Apache CloudStack performs many operations asynchronously — such as VM deployments, volume operations, and network changes. The async_job table in the CloudStack database is the primary source of truth for tracking, debugging, and correlating logs related to background jobs.
Why Async Jobs Matter
Whenever a CloudStack user (via API or UI) triggers an operation that takes time to complete, the Management Server creates an entry in the async_job table. This allows the system to:
- Queue, monitor, and retry jobs
- Track failures and their root cause
- Link jobs to resources (e.g., a VM or volume)
- Correlate job execution with logs
- Debug user issues and system problems after the fact
Table Location
Found in the cloud database:
USE cloud;
SHOW TABLES LIKE 'async_job';
Archived jobs go to:
async_job_arch
Table Structure (Key Fields)
| Column | Description |
|---|---|
id | Unique job ID (seen as job-1234 in logs) |
user_id | User who triggered the operation |
account_id | Owning account |
job_cmd | Fully qualified command (e.g., org.apache.cloudstack.api.command.user.vm.DeployVMCmd) |
job_status | 0 = In progress, 1 = Success, 2 = Failed |
job_result_code | 0 = OK, 1 = Error |
job_result | JSON output or failure info |
instance_type | Type of target resource (e.g., VirtualMachine) |
instance_id | ID of affected resource |
created | Time job was created |
related | Related job ID (for nested jobs) |
How It Helps with Log Analysis
Matching job-XXXX in Logs
When you grep logs like management-server.log, you’ll see entries such as:
(API-Job-Executor-9:ctx-8b33bdf8 job-5948) Executing DeployVMCmd
This job-5948 refers to:
SELECT * FROM async_job WHERE id = 5948;
This lets you:
- Identify which operation the log is referring to
- See the full job result or error (which logs often abbreviate)
- Correlate nested jobs using the
relatedfield - Understand sequence if multiple jobs fire for the same resource
Example Flow
- Log shows error during VM deploy:
job-6123: Deployment failed due to insufficient capacity
- Find more context:
SELECT job_cmd, instance_id, job_result
FROM async_job
WHERE id = 6123;
- Output might show:
{
"errorcode": 530,
"errortext": "Unable to create virtual machine due to insufficient capacity"
}
This can then be used to guide:
- Capacity planning
- Retry logic
- User support resolution
Useful SQL Queries
Show recent jobs
SELECT id, job_cmd, job_status, job_result_code, created
FROM async_job
ORDER BY created DESC
LIMIT 20;
Show failed jobs
SELECT id, job_cmd, job_result, created
FROM async_job
WHERE job_status = 2
ORDER BY created DESC
LIMIT 20;
Show jobs for a specific VM or resource
SELECT id, job_cmd, job_status, job_result
FROM async_job
WHERE instance_id = <VM_ID>
AND instance_type = 'VirtualMachine';
Check archived jobs (if nothing in async_job)

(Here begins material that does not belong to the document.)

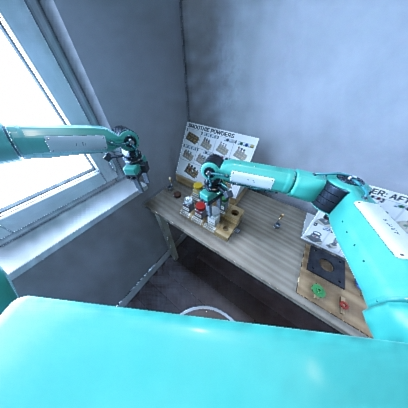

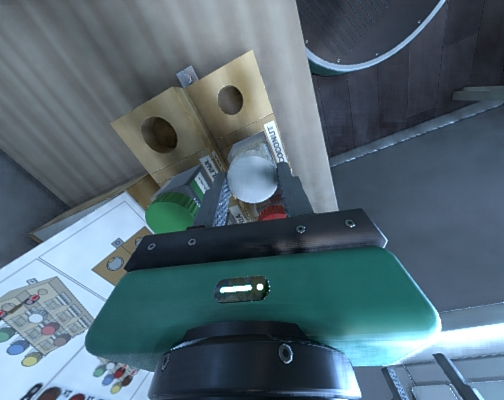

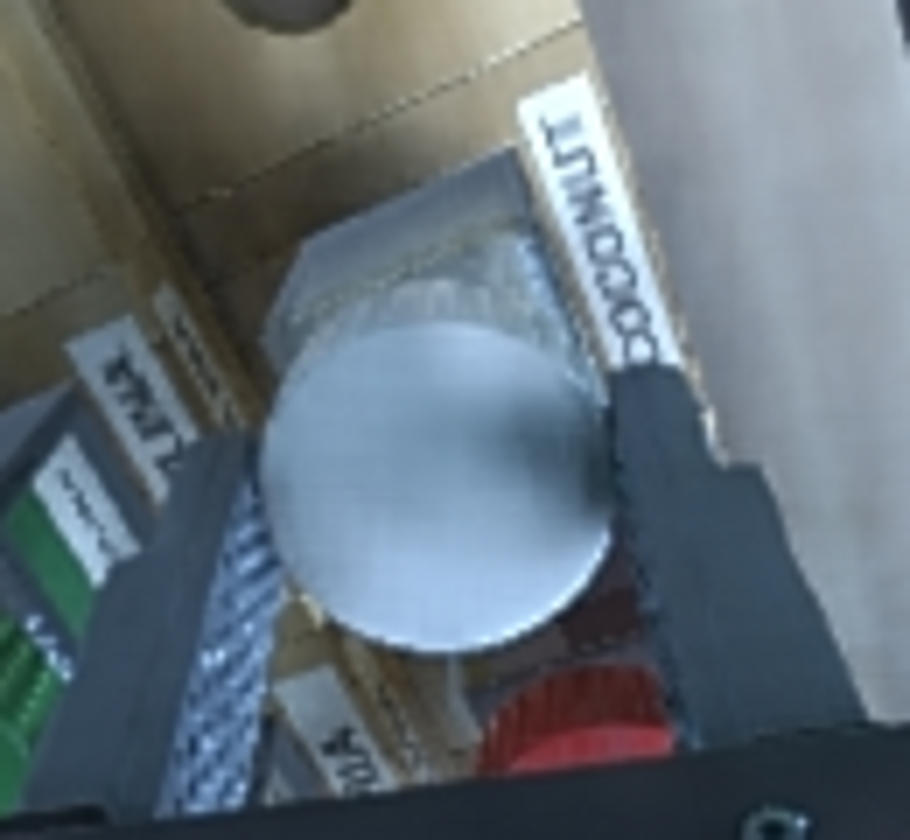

SELECT id, job_cmd, job_status, created
FROM async_job_arch
ORDER BY created DESC
LIMIT 20;
When to Use
| Use Case | How async_job Helps |
|---|---|
| VM won’t deploy | See command, resource ID, and error message |
| UI spinner hangs | Find out if job is stuck (status = 0) |
| Debug logs | Match job-xxxx to full DB context |
| Audit user actions | Identify who triggered what and when |
| Performance issues | Find long-running or high-volume job types |
| Nested failures | Use related to see parent-child job chains |
Tips
job_resultis stored as JSON — copy-paste into a JSON viewer for readability- Use
async_job_archfor historical analysis - Use
relatedto trace chained jobs (e.g., DeployVM may create a volume or NIC via sub-jobs)
Summary
The async_job table is not just a backend detail — it’s an essential debugging and log correlation tool in CloudStack. Whether you’re troubleshooting a failed VM deployment or understanding backend activity patterns, this table connects user actions, resource changes, and system logs.
Use it regularly to get deep visibility into how your CloudStack system is operating.